Гликкер анализировал записи классической музыки, применяя те же критерии, которые использовал, работая с бывшим прежде его специальностью йогуртом. «Продукт пользовался популярностью, но выпускали его слишком много. Его сила составляла и его слабость. Зачем нам было повторять то, что уже делалось в 60-х, и делалось лучше, с Райнером и Чикагским оркестром? Массовый рынок попросту не имел представлений о том, что следует покупать». Он предложил запрашивать за прославленные старые записи Рубинштейна и Горовица больше, чем за чрезмерно расхваленного русского виртуоза Евгения Кисина – «Кисин по одиннадцать долларов, Рубинштейн по шестнадцать – однако уломать на это мне никого не удалось».
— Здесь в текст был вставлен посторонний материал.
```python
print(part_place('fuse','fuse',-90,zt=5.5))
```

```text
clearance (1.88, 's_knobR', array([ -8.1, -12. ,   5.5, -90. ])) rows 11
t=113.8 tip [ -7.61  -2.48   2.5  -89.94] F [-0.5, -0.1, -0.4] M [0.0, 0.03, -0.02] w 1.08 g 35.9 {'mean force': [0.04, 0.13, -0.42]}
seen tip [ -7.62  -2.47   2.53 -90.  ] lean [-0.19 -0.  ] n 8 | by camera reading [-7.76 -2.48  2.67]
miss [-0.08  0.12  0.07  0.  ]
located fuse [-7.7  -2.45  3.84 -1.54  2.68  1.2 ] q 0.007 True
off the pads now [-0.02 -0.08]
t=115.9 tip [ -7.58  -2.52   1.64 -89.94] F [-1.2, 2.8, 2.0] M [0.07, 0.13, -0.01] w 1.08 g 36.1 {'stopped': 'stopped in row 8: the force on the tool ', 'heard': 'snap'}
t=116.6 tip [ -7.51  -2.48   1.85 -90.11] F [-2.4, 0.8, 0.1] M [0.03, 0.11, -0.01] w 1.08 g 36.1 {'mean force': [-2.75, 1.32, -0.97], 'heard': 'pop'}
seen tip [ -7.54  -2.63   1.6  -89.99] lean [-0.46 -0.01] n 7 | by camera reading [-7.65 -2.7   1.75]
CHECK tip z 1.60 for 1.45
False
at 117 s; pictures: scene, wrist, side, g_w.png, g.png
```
Он пытался бороться с индустрией, закосневшей в привычках и огромных расходах, с индустрией, в которой занимающийся записями классической музыки администратор мог тратить двадцать пять тысяч долларов, разъезжая по миру в поисках места для проведения следующей торговой конференции, и накладывать вето на запись сонаты, которая обошлась бы в 5000 долларов. «Они тратили умопомрачительные деньги на то, чтобы купить для моего лейбла рекламу в “Роллинг Стоун”, – говорит Тим Рейдж, – а сам я не мог позволить себе даже помощника.» Пейдж летал в Зальцбург, чтобы встретиться с четырьмя шишками из BMG, «трое из которых жили в Нью-Йорке, в паре миль от моего дома». Он провел лето, составляя «прекрасную, завораживающую программу превосходного и прославленного пианиста Брюса Брубейкера – музыка Филиппа Гласа, Джона Адамса, Оливье Мессиана, Арно Пярта, Элвина Каррена и Марка-Энтони Тёрнейджа». Совещание, на котором должна была решиться судьба этой записи, представляло собой классику черного юмора.
Запись слушать никто не стал. Читать восторженные рецензии – тоже. Вместо этого по рукам пустили сделанную для прессы фотографию Брубейкера – стандартная группа господ в смокингах, стоящих вокруг фортепиано, с весьма симпатичным пианистом в центре, – разглядывая ее, многие хмурились.